Similarly, COBOL identifiers can apparantly be composed
with DBCS characters. What is allowed for an identifier, exactly?
Again a regular expression would be ideal.
EDIT2: I'm beginning to think the problem might not be the RE.
We are reading Shift-JIS encoded text. Our reader converts that
text to Unicode as it goes. But DBCS characters are really
not Shift-JIS; rather, they are binary-coded data. Likely
what is happening is the that DBCS data is getting translated
as if it were Shift-JIS, and that would muck up the ability
to recognize "two bytes" as a DBCS element. For instance,
if a DBCS character pair were :81 :1F, a ShiftJIS reader
would convert this pair into a single Unicode character,
and its two-byte nature is then lost. If you can't count pairs,
you can't find the end quote. If you can't find the end quote,
you can't recognize the literal. So the problem would appear
to be that we need to switch input-encoding modes in the middle
of the lexing process. Yuk.
Try to add a single quote in your rule to see if it passes by making this change,
<squote><squote> => <squote>{1,2}
If I remember it correctly, one difference between N and G literals is that G allows single quote. Your regular expression doesn't allow that.
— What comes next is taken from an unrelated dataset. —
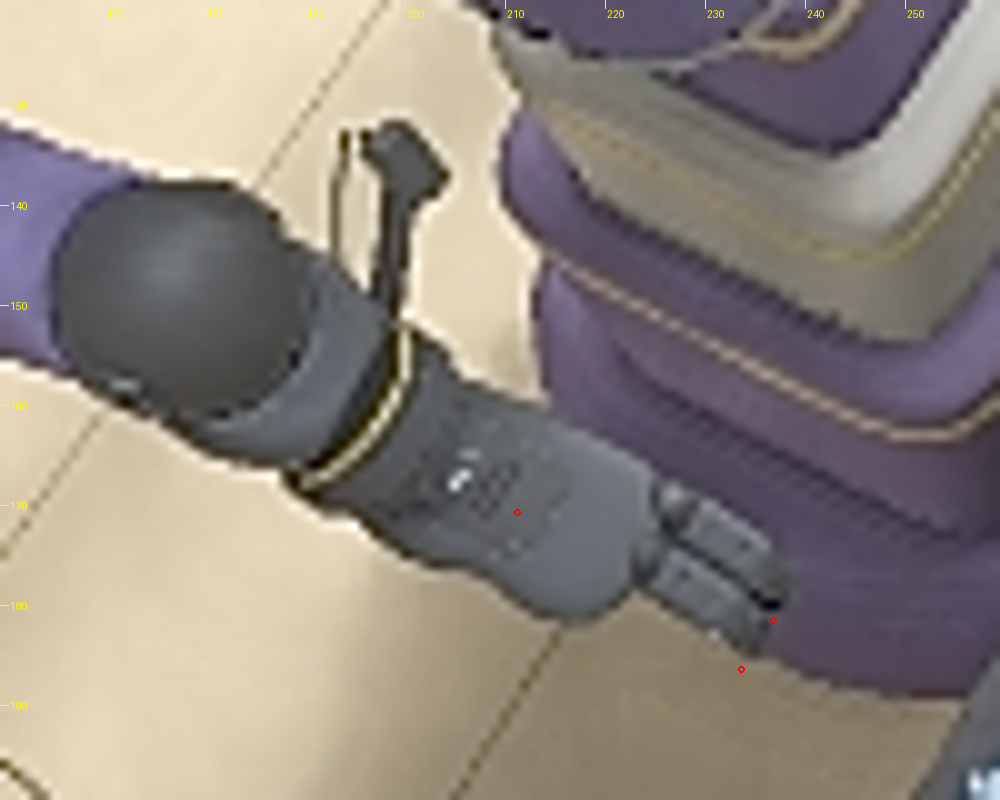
EDIT: I thought you got all other DBCS literals working and just having issues with G-string so I just pointed out the difference between N and G. Now I took a closer look at your RE. It has problems. In the Cobol I used, you can mix ASCII with Japanese, for example,
G"ABC<ヲァィ>" <> are Shift-out/shift-in
You RE assumes the DBCS only. I would loose this restriction and try again.
I don't think it's possible to handle G literals entirely in regular expression. There is no way to keep track of matching quotes and SO/SI with a finite state machine alone. Your RE is so complicated because it's trying to do the impossible. I would just simplify it and take care of mismatching tokens manually.
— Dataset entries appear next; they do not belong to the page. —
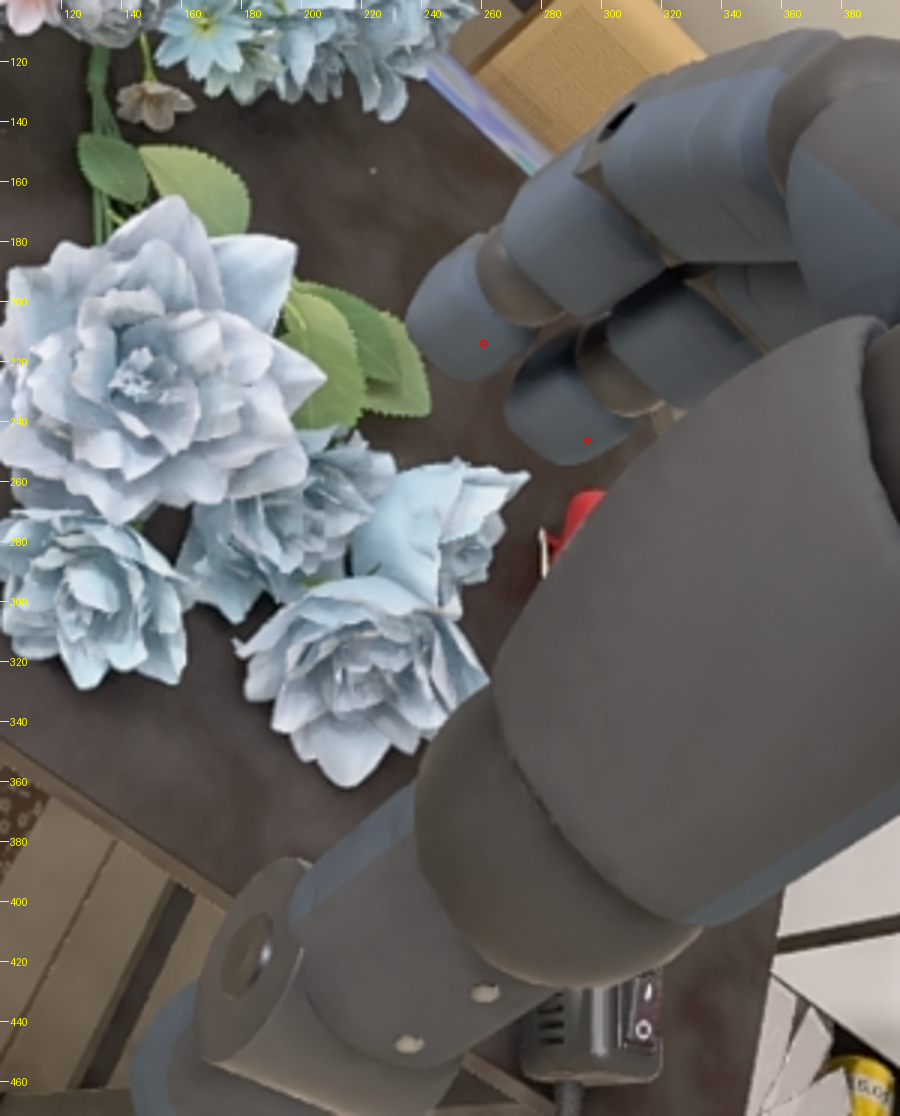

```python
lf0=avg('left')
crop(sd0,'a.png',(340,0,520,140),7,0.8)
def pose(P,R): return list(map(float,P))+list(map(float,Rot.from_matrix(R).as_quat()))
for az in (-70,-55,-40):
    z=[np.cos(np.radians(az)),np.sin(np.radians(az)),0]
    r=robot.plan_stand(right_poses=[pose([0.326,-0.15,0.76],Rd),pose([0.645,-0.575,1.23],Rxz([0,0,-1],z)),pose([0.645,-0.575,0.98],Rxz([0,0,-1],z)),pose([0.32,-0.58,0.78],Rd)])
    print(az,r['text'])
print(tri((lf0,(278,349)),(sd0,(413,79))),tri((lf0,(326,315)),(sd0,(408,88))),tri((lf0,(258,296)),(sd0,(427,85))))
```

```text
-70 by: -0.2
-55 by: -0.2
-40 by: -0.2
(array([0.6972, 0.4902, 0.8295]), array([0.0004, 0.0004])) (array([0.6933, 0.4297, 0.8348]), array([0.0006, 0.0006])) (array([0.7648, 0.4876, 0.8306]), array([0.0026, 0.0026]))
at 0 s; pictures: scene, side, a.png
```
You could also face encoding issues. The code could be in EBCDIC (Katakana) or UTF-16, treating it as ASCII will not work. SO/SI sometimes are converted to 0x1E/0x1F on Windows.
I am just trying to help you shoot in the dark without seeing the actual code :)
Does <NotLineOrParagraphSeparatorNorApostropheNorShiftInNorShiftOut> also include single and double quotation marks, or just apostrophes? That would be a problem, as it would consume the literal closing character sequence >' ...
I would check the definition of all other macros to make sure. The only obvious problem that I can see is the <squote><squote> that you already seem to be aware of.